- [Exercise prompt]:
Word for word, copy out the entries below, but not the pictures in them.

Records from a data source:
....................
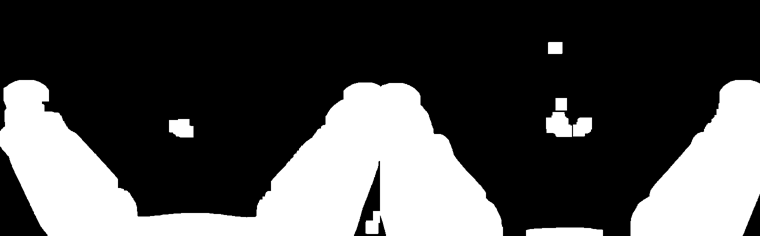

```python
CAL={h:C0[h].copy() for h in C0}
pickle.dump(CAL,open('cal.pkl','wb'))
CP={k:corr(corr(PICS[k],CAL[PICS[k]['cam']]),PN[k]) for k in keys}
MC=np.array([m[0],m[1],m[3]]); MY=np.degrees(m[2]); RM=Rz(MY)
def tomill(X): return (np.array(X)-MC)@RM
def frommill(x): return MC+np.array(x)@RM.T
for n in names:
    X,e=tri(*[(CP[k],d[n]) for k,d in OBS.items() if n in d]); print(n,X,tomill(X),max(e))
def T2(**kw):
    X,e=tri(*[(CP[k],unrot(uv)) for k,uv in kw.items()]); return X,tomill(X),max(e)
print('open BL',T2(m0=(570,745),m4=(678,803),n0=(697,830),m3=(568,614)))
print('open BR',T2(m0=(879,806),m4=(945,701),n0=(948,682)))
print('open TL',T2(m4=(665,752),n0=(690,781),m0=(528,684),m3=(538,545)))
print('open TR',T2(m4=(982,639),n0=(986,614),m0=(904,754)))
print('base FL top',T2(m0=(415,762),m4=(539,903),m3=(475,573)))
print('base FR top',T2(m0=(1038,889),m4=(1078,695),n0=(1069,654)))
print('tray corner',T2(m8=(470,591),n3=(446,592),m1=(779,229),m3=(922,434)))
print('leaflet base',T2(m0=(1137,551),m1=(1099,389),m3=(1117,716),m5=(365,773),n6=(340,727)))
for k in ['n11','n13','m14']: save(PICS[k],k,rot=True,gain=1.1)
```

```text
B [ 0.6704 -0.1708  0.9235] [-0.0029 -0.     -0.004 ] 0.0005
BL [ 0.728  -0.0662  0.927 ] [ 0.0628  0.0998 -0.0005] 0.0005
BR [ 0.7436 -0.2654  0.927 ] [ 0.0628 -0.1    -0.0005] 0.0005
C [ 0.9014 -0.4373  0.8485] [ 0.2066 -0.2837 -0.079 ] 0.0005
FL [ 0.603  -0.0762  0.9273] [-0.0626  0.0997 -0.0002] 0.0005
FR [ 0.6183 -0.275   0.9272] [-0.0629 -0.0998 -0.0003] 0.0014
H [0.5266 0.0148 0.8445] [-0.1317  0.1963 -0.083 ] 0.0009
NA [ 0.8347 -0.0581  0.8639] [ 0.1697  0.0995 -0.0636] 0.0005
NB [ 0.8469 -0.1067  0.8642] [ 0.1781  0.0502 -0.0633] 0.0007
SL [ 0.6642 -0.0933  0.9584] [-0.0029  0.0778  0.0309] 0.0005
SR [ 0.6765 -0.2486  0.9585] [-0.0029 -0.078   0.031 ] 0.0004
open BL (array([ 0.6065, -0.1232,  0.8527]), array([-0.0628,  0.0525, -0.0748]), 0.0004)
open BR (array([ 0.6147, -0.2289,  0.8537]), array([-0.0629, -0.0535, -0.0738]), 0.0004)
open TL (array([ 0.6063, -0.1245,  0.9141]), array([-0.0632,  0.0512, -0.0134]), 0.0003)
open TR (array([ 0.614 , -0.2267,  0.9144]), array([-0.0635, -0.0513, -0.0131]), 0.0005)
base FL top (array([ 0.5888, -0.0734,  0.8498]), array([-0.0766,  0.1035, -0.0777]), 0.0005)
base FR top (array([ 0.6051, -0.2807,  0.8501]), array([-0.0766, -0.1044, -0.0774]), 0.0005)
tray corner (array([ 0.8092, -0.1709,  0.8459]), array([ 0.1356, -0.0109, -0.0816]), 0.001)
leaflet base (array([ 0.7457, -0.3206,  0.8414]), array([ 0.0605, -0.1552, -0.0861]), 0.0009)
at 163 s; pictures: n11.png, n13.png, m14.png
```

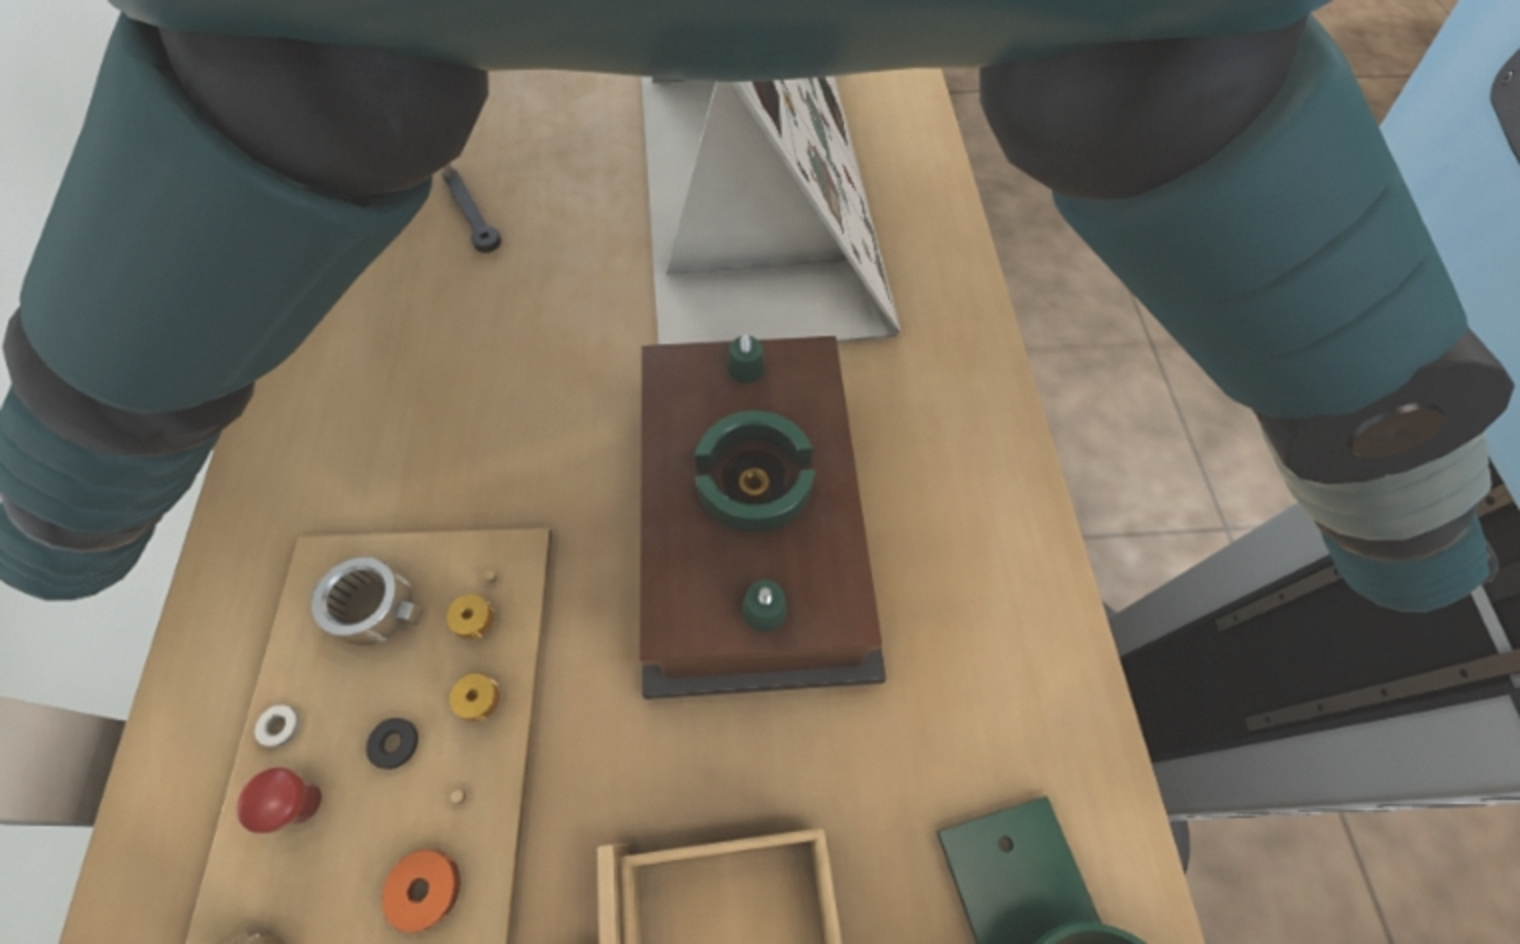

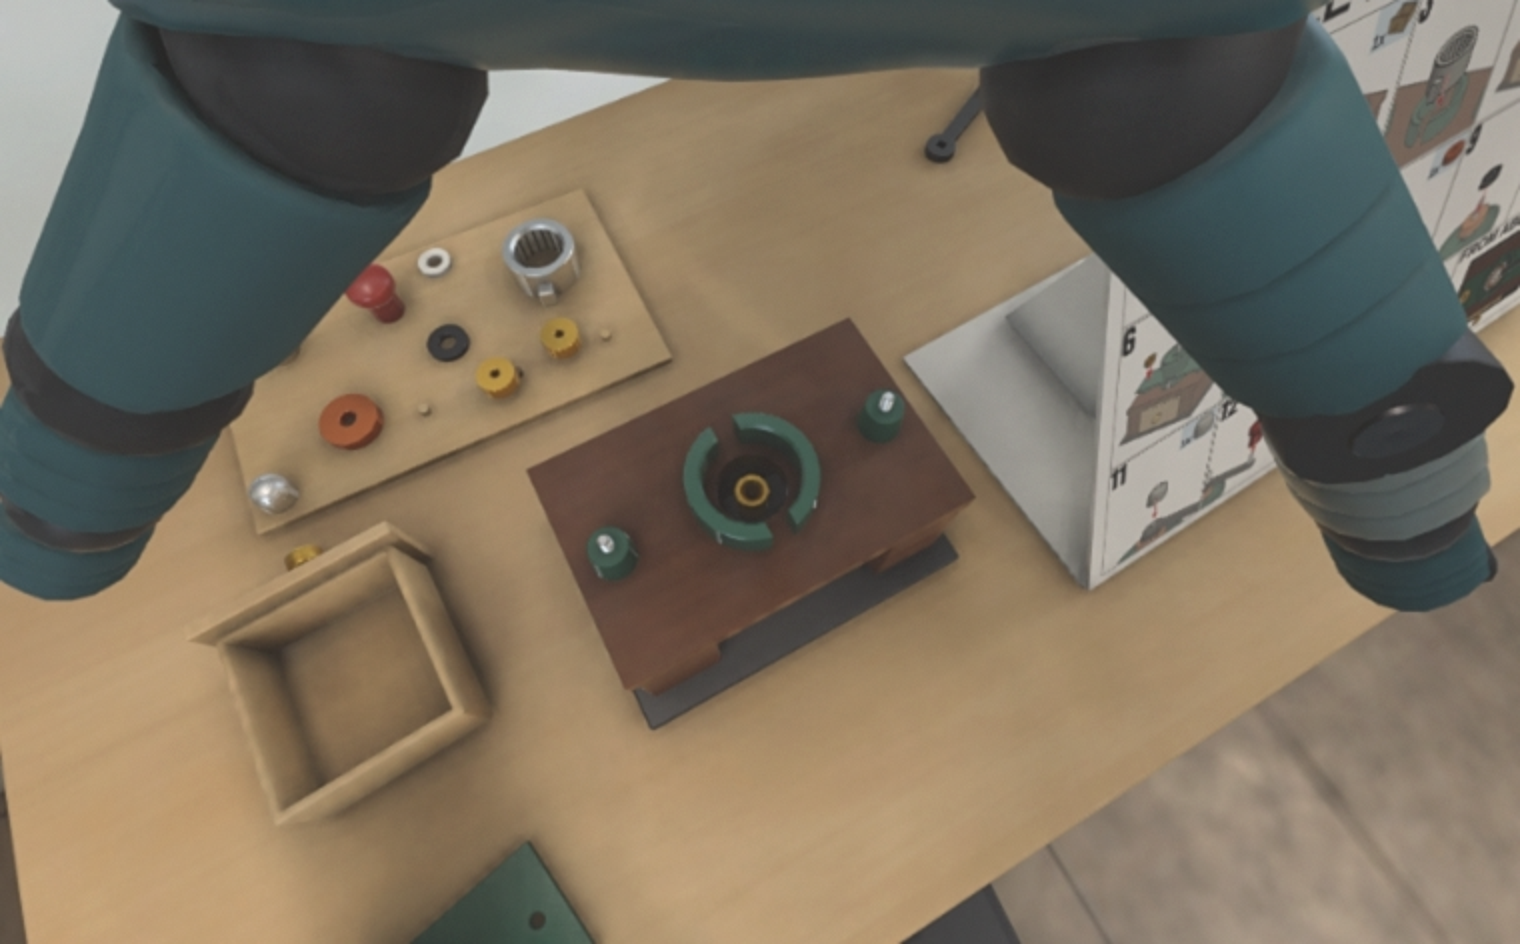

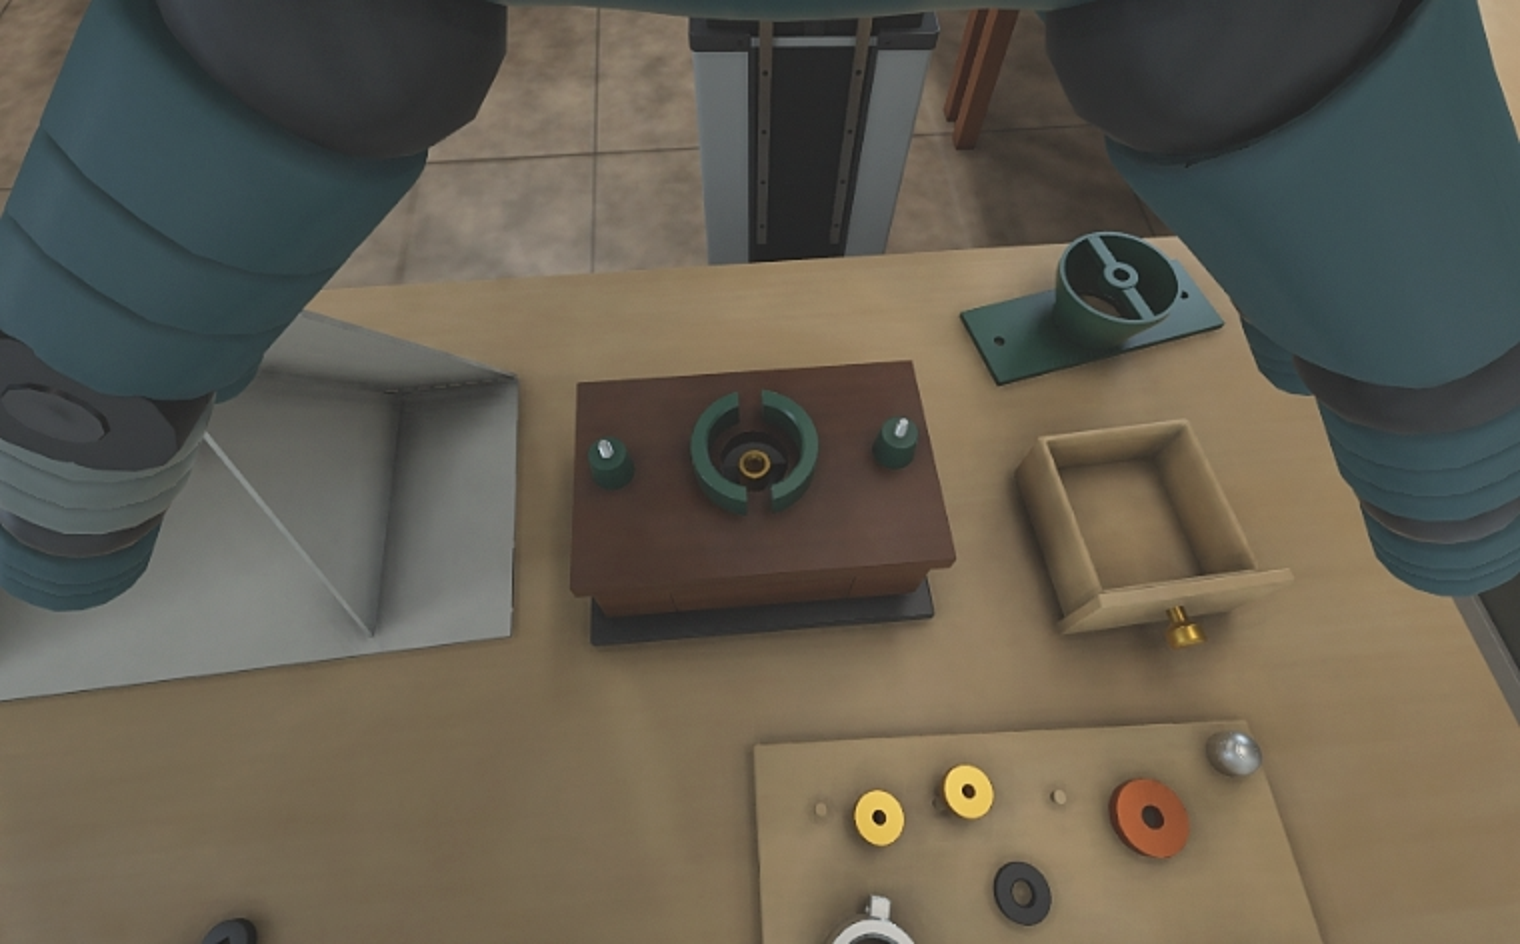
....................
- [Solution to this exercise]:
```python
CAL={h:C0[h].copy() for h in C0}
pickle.dump(CAL,open('cal.pkl','wb'))
CP={k:corr(corr(PICS[k],CAL[PICS[k]['cam']]),PN[k]) for k in keys}
MC=np.array([m[0],m[1],m[3]]); MY=np.degrees(m[2]); RM=Rz(MY)
def tomill(X): return (np.array(X)-MC)@RM
def frommill(x): return MC+np.array(x)@RM.T
for n in names:
    X,e=tri(*[(CP[k],d[n]) for k,d in OBS.items() if n in d]); print(n,X,tomill(X),max(e))
def T2(**kw):
    X,e=tri(*[(CP[k],unrot(uv)) for k,uv in kw.items()]); return X,tomill(X),max(e)
print('open BL',T2(m0=(570,745),m4=(678,803),n0=(697,830),m3=(568,614)))
print('open BR',T2(m0=(879,806),m4=(945,701),n0=(948,682)))
print('open TL',T2(m4=(665,752),n0=(690,781),m0=(528,684),m3=(538,545)))
print('open TR',T2(m4=(982,639),n0=(986,614),m0=(904,754)))
print('base FL top',T2(m0=(415,762),m4=(539,903),m3=(475,573)))
print('base FR top',T2(m0=(1038,889),m4=(1078,695),n0=(1069,654)))
print('tray corner',T2(m8=(470,591),n3=(446,592),m1=(779,229),m3=(922,434)))
print('leaflet base',T2(m0=(1137,551),m1=(1099,389),m3=(1117,716),m5=(365,773),n6=(340,727)))
for k in ['n11','n13','m14']: save(PICS[k],k,rot=True,gain=1.1)
```

```text
B [ 0.6704 -0.1708  0.9235] [-0.0029 -0.     -0.004 ] 0.0005
BL [ 0.728  -0.0662  0.927 ] [ 0.0628  0.0998 -0.0005] 0.0005
BR [ 0.7436 -0.2654  0.927 ] [ 0.0628 -0.1    -0.0005] 0.0005
C [ 0.9014 -0.4373  0.8485] [ 0.2066 -0.2837 -0.079 ] 0.0005
FL [ 0.603  -0.0762  0.9273] [-0.0626  0.0997 -0.0002] 0.0005
FR [ 0.6183 -0.275   0.9272] [-0.0629 -0.0998 -0.0003] 0.0014
H [0.5266 0.0148 0.8445] [-0.1317  0.1963 -0.083 ] 0.0009
NA [ 0.8347 -0.0581  0.8639] [ 0.1697  0.0995 -0.0636] 0.0005
NB [ 0.8469 -0.1067  0.8642] [ 0.1781  0.0502 -0.0633] 0.0007
SL [ 0.6642 -0.0933  0.9584] [-0.0029  0.0778  0.0309] 0.0005
SR [ 0.6765 -0.2486  0.9585] [-0.0029 -0.078   0.031 ] 0.0004
open BL (array([ 0.6065, -0.1232,  0.8527]), array([-0.0628,  0.0525, -0.0748]), 0.0004)
open BR (array([ 0.6147, -0.2289,  0.8537]), array([-0.0629, -0.0535, -0.0738]), 0.0004)
open TL (array([ 0.6063, -0.1245,  0.9141]), array([-0.0632,  0.0512, -0.0134]), 0.0003)
open TR (array([ 0.614 , -0.2267,  0.9144]), array([-0.0635, -0.0513, -0.0131]), 0.0005)
base FL top (array([ 0.5888, -0.0734,  0.8498]), array([-0.0766,  0.1035, -0.0777]), 0.0005)
base FR top (array([ 0.6051, -0.2807,  0.8501]), array([-0.0766, -0.1044, -0.0774]), 0.0005)
tray corner (array([ 0.8092, -0.1709,  0.8459]), array([ 0.1356, -0.0109, -0.0816]), 0.001)
leaflet base (array([ 0.7457, -0.3206,  0.8414]), array([ 0.0605, -0.1552, -0.0861]), 0.0009)
at 163 s; pictures: n11.png, n13.png, m14.png
```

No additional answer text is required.